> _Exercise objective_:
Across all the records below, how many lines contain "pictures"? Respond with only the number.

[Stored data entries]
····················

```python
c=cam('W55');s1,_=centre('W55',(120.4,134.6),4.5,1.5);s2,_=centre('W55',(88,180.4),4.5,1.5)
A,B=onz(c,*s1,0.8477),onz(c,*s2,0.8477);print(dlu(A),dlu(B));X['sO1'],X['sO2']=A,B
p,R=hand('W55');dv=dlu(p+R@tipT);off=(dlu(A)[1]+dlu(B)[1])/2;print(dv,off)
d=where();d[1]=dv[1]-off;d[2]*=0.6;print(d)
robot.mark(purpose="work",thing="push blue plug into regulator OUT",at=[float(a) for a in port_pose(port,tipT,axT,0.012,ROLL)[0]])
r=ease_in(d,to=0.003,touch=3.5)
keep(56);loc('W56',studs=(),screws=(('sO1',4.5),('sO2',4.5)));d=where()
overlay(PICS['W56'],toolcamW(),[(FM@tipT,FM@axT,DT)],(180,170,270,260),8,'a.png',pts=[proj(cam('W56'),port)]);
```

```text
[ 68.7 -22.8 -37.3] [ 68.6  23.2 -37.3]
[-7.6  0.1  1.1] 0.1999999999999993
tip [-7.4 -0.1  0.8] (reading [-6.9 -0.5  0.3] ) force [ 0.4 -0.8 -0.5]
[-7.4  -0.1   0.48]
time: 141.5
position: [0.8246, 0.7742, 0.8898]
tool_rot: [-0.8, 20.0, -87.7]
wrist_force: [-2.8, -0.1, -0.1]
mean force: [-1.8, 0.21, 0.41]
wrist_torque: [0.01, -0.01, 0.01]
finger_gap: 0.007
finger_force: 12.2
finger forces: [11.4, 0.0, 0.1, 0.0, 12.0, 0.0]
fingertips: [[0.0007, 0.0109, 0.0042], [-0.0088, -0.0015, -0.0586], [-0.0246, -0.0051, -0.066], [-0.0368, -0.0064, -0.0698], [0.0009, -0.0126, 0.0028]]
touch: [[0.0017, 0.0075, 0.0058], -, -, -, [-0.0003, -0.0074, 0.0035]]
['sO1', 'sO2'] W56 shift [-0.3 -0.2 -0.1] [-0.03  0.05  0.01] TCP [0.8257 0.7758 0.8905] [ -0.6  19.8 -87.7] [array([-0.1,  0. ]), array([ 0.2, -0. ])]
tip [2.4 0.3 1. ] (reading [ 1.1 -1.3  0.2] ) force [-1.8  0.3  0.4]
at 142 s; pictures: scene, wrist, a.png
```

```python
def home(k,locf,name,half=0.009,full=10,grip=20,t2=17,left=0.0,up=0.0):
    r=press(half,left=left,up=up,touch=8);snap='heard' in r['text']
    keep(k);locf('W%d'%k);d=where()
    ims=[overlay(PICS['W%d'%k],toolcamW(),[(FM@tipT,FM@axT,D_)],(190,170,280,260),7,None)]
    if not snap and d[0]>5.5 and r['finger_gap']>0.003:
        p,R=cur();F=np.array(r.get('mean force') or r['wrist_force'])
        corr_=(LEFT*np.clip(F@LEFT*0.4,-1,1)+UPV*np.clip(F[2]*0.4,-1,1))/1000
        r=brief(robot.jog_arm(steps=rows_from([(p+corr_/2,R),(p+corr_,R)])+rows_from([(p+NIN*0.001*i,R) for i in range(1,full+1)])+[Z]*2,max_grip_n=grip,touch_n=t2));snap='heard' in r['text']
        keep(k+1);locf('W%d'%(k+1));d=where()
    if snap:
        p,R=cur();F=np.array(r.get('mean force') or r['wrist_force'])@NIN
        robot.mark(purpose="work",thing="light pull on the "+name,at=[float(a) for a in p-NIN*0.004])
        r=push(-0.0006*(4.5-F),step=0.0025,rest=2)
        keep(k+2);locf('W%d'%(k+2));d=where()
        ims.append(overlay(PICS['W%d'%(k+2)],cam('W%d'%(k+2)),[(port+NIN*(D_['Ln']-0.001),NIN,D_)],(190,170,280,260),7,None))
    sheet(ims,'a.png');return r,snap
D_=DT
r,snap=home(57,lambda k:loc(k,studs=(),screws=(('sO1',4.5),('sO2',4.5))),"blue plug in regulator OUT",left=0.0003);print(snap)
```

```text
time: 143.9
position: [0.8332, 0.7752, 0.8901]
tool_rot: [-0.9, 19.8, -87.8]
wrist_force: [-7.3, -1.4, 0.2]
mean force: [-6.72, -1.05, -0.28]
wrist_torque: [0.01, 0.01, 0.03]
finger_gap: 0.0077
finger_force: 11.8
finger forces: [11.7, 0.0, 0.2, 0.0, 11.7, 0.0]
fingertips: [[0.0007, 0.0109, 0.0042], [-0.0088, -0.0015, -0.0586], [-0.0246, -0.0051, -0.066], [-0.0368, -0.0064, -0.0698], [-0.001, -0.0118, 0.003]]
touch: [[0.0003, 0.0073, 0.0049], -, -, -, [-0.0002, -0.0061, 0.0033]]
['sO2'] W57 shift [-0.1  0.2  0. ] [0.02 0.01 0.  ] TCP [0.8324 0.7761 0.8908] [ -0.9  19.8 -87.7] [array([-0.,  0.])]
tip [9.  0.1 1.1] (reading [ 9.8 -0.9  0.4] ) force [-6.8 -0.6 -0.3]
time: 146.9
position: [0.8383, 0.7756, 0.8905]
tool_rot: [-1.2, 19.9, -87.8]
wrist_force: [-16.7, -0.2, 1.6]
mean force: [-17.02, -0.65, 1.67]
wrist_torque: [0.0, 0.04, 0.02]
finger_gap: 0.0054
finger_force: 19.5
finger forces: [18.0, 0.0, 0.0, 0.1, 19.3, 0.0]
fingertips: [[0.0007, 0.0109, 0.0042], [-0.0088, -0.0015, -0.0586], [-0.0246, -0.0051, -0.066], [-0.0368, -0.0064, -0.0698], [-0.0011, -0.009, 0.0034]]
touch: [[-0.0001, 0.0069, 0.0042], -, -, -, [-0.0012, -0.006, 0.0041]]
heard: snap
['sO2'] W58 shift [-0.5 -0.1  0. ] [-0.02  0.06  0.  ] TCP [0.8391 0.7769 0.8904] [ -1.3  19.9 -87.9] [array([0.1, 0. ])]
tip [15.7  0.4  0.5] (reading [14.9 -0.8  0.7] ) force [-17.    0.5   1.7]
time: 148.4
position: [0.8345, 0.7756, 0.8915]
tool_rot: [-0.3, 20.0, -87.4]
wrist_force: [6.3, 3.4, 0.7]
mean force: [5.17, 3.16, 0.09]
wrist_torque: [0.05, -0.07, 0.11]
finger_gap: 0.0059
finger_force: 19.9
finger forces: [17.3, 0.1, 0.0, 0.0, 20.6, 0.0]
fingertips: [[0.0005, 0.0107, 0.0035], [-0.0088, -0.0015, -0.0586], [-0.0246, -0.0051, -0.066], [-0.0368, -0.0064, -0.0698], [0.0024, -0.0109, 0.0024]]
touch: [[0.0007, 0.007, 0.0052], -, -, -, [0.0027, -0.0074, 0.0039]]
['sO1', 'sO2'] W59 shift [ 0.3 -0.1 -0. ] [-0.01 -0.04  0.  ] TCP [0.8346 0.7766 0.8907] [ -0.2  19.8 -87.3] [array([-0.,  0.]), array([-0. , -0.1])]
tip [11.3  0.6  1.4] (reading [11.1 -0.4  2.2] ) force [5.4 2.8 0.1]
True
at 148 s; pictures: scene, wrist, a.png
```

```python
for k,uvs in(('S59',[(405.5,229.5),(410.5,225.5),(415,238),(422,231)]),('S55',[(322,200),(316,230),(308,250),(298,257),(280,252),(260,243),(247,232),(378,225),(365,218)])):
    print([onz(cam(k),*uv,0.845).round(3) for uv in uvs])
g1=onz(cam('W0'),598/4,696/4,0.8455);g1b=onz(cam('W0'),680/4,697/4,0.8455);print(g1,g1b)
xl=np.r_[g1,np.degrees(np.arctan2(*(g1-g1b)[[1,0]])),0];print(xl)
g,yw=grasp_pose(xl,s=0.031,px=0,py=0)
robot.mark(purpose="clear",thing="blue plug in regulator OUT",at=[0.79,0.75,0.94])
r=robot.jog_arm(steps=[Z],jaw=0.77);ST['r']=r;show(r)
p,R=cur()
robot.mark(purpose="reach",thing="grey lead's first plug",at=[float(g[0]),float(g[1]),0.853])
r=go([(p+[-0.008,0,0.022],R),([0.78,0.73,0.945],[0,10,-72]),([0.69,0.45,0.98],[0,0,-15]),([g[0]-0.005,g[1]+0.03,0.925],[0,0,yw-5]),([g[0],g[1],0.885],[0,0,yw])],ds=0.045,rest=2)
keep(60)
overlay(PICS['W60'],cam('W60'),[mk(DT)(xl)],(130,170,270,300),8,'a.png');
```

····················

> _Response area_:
2